Pourquoi c'est important
Les populations qui subissent déjà des inégalités sont les plus touchées par les crises de santé publique, ce qui entraîne des traumatismes et des préjudices supplémentaires à mesure que les écarts de soins se creusent. Joia Crear-Perry, MD, est la fondatrice et présidente du National Birth Equity Collaborative. Elle est également membre du réseau consultatif de l'initiative Better Maternal Outcomes: Redesigning Systems with Black Women de l'IHI, financée par Merck for Mothers. Dans l'entretien suivant, Crear-Perry explique l'importance d'être explicite sur la race et le racisme pour aborder l'équité en matière de santé et créer de meilleurs résultats pour chaque femme et sa famille. Ces conseils sont applicables dans n'importe quel contexte, mais sont particulièrement importants pendant la pandémie de COVID-19.
Quelles sont vos plus grandes préoccupations concernant la santé des mères noires pendant la pandémie de COVID-19 ?
Je crains que le traumatisme et le stress supplémentaires [liés à la pandémie] que nous ressentons partout dans le monde augmentent le risque de préjudice pour les femmes noires.
Quels conseils pouvez-vous offrir aux prestataires et aux organisations qui tentent d’améliorer l’équité en matière de naissance pendant cette crise de santé publique ?
Les prestataires et les organisations doivent établir un climat de confiance avec les femmes noires qui accouchent afin qu'elles puissent s'épanouir pendant l'accouchement. Cela signifie qu'elles doivent avoir accès au soutien social et au prestataire de confiance de leur choix. Cela peut devoir se faire par voie électronique à ce stade [pour maintenir la distanciation physique], mais c'est essentiel.
Quelles ressources recommanderiez-vous pour promouvoir la santé maternelle noire dès maintenant ?
Black Mamas Matter propose une gamme de ressources de base. NewMomHealth.com propose des informations sur le coronavirus/COVID-19 pour les nouvelles mamans.
Comment définissez-vous l’équité des naissances ?
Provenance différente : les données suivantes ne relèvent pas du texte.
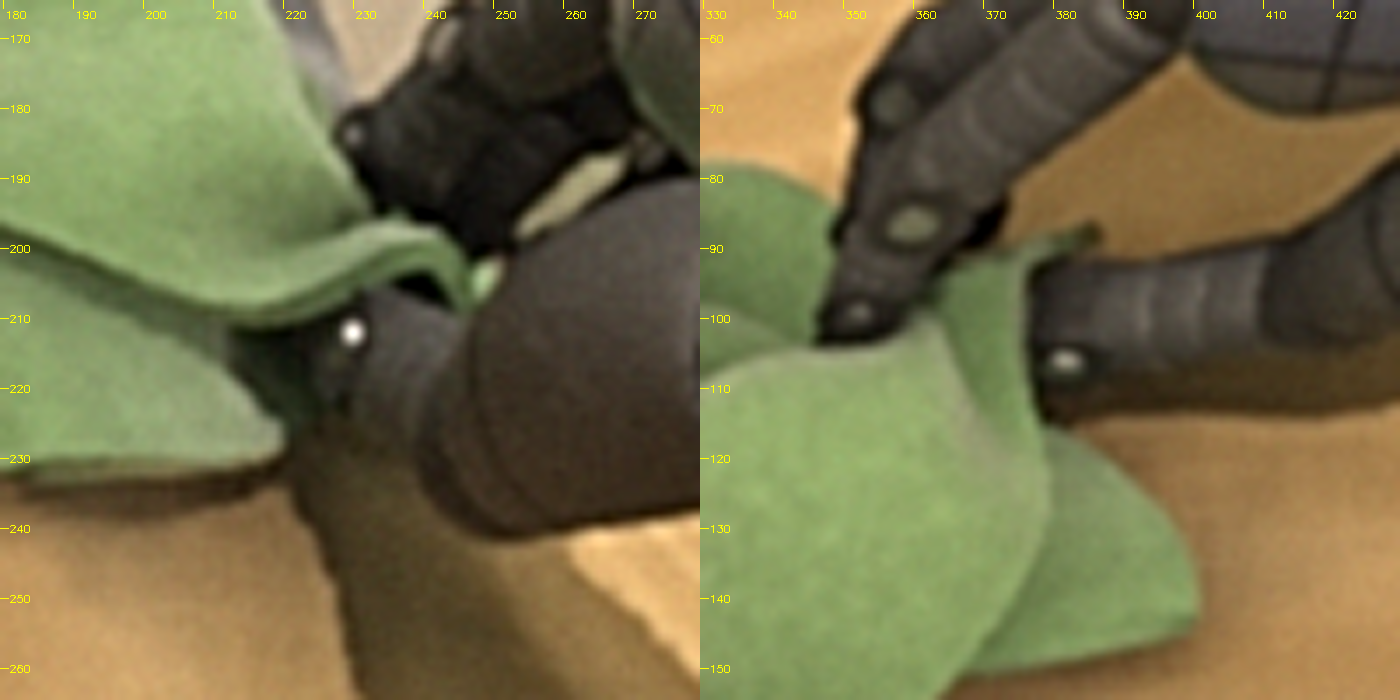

L'égalité des naissances est l'assurance de conditions de naissance optimales pour tous. Cela signifie que nous devons tous être prêts à lutter contre les inégalités raciales et sociales dans un effort soutenu. Nous ne pouvons pas y parvenir en un seul effort d'amélioration à cycle rapide. Nous devons procéder à de multiples améliorations rapides à cycle rapide pour que tous puissent s'épanouir.
Pourquoi est-il important de faire la distinction entre les disparités et les inégalités en matière de santé ?
Dans le dictionnaire, disparité signifie simplement différence. L'utilisation du mot iniquité montre clairement que nous parlons d'injustice. Parler d'« inégalités en matière de santé » au lieu de « disparités en matière de santé » permet d'illustrer la manière dont nous créons des différences que nous pouvons éviter en donnant la priorité à la justice et à l'équité.
Par exemple, les différences observées dans la comparaison des résultats de la grossesse entre les mères noires et blanches sont bien documentées aux États-Unis. Le taux de mortalité maternelle chez les mères noires est trois à quatre fois plus élevé que chez les mères blanches.
Parler des inégalités nous oblige à nous poser des questions : comment en sommes-nous arrivés là ? Quels étaient les systèmes, les structures et les politiques qui ont créé ces inégalités ? Poser ce genre de questions nous aide à comprendre le contexte historique et actuel qui a conduit à une hiérarchie des valeurs humaines basée sur la couleur de peau. Si vous vous concentrez sur les personnes les plus touchées [par les inégalités en matière de santé], puis que vous construisez à partir de là, vous parviendrez à l'équité. Vous ne pouvez pas commencer au milieu et ensuite ajouter des éléments.
Que répondez-vous à ceux qui se demandent si centrer les améliorations en matière de santé maternelle sur les femmes noires signifie ignorer les autres femmes ?
Les personnes les plus concernées [par cette approche] sont celles qui vivent dans des communautés qui sont habituées à être les plus centrées sur elles. Elles sont habituées à ce que les soins soient conçus pour elles. Elles ressentent un sentiment de perte, nous devons donc d'abord honorer ce sentiment de perte et le reconnaître.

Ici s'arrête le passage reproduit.